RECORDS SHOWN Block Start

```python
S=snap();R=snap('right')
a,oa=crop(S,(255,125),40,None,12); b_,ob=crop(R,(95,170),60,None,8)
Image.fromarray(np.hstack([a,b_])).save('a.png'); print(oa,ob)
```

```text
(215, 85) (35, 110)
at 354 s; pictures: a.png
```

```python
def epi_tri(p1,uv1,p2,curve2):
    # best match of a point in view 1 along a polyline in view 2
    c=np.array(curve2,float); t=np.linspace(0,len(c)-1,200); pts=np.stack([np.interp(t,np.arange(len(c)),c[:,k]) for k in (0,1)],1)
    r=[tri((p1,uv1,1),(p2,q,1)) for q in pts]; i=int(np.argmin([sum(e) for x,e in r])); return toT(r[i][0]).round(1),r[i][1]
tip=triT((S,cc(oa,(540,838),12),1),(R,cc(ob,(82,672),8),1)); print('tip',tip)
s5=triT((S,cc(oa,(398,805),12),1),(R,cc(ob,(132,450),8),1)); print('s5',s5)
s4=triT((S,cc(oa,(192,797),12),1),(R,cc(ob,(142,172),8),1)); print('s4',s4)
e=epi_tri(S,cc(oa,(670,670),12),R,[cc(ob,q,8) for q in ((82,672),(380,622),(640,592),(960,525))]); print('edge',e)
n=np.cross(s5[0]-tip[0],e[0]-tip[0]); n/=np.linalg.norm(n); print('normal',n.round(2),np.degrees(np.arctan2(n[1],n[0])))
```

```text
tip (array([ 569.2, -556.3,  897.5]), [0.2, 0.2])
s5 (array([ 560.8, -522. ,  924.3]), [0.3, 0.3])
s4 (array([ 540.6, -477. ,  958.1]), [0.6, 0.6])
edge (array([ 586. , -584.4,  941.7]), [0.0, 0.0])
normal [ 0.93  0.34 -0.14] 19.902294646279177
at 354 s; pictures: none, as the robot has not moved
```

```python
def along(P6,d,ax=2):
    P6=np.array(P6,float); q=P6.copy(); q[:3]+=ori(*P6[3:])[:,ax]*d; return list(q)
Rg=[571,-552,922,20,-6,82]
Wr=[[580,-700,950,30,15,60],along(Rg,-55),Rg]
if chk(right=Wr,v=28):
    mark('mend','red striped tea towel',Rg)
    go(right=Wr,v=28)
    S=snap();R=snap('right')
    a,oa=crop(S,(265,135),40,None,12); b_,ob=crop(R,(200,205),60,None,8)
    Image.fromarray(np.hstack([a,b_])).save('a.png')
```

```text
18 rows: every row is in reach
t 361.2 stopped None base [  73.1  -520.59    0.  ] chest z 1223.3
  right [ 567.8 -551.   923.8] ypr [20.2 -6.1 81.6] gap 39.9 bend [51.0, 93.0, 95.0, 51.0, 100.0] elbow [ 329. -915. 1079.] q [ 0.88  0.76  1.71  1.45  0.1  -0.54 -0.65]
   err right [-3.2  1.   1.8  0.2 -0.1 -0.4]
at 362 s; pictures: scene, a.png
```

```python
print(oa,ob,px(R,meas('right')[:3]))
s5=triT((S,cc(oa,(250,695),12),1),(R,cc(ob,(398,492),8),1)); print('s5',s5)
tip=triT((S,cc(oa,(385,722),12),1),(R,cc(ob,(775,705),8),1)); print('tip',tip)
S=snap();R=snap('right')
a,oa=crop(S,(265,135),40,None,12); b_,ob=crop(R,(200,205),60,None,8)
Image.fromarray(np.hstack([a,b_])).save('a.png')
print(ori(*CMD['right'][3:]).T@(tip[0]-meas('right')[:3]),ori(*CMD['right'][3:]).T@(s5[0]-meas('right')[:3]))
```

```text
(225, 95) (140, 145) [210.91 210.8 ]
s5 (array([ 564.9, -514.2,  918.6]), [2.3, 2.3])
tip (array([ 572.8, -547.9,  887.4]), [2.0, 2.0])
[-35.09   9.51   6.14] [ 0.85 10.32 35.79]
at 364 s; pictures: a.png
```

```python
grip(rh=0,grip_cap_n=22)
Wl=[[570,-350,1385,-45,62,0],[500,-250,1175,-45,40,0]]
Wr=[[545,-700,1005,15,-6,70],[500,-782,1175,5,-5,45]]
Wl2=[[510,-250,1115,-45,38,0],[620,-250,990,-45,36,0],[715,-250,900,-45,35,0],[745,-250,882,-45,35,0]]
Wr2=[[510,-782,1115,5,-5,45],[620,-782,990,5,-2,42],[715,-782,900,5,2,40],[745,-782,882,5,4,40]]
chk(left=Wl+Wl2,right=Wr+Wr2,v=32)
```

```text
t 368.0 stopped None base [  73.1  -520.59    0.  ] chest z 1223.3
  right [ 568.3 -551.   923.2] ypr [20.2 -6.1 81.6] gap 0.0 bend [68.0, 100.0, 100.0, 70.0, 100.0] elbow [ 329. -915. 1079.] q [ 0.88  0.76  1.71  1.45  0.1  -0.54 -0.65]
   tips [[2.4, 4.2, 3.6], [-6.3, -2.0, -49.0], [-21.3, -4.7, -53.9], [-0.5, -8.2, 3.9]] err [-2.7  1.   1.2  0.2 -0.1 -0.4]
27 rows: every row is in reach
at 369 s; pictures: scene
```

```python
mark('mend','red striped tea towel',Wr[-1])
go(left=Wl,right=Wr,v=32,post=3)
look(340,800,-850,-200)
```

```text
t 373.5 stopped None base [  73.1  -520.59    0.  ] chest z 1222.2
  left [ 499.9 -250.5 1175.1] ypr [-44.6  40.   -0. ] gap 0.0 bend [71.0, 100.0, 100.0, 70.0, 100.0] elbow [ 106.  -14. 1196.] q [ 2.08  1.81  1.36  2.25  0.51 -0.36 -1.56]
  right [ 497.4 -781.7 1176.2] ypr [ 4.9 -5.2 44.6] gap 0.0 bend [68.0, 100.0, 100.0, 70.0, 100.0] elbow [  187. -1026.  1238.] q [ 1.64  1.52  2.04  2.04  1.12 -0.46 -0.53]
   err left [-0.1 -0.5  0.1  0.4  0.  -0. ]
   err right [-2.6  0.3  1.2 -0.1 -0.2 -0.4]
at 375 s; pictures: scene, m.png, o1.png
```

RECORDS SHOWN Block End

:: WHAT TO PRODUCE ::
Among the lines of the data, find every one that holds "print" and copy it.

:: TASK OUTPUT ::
Image.fromarray(np.hstack([a,b_])).save('a.png'); print(oa,ob)
tip=triT((S,cc(oa,(540,838),12),1),(R,cc(ob,(82,672),8),1)); print('tip',tip)
s5=triT((S,cc(oa,(398,805),12),1),(R,cc(ob,(132,450),8),1)); print('s5',s5)
s4=triT((S,cc(oa,(192,797),12),1),(R,cc(ob,(142,172),8),1)); print('s4',s4)
e=epi_tri(S,cc(oa,(670,670),12),R,[cc(ob,q,8) for q in ((82,672),(380,622),(640,592),(960,525))]); print('edge',e)
n=np.cross(s5[0]-tip[0],e[0]-tip[0]); n/=np.linalg.norm(n); print('normal',n.round(2),np.degrees(np.arctan2(n[1],n[0])))
print(oa,ob,px(R,meas('right')[:3]))
s5=triT((S,cc(oa,(250,695),12),1),(R,cc(ob,(398,492),8),1)); print('s5',s5)
tip=triT((S,cc(oa,(385,722),12),1),(R,cc(ob,(775,705),8),1)); print('tip',tip)
print(ori(*CMD['right'][3:]).T@(tip[0]-meas('right')[:3]),ori(*CMD['right'][3:]).T@(s5[0]-meas('right')[:3]))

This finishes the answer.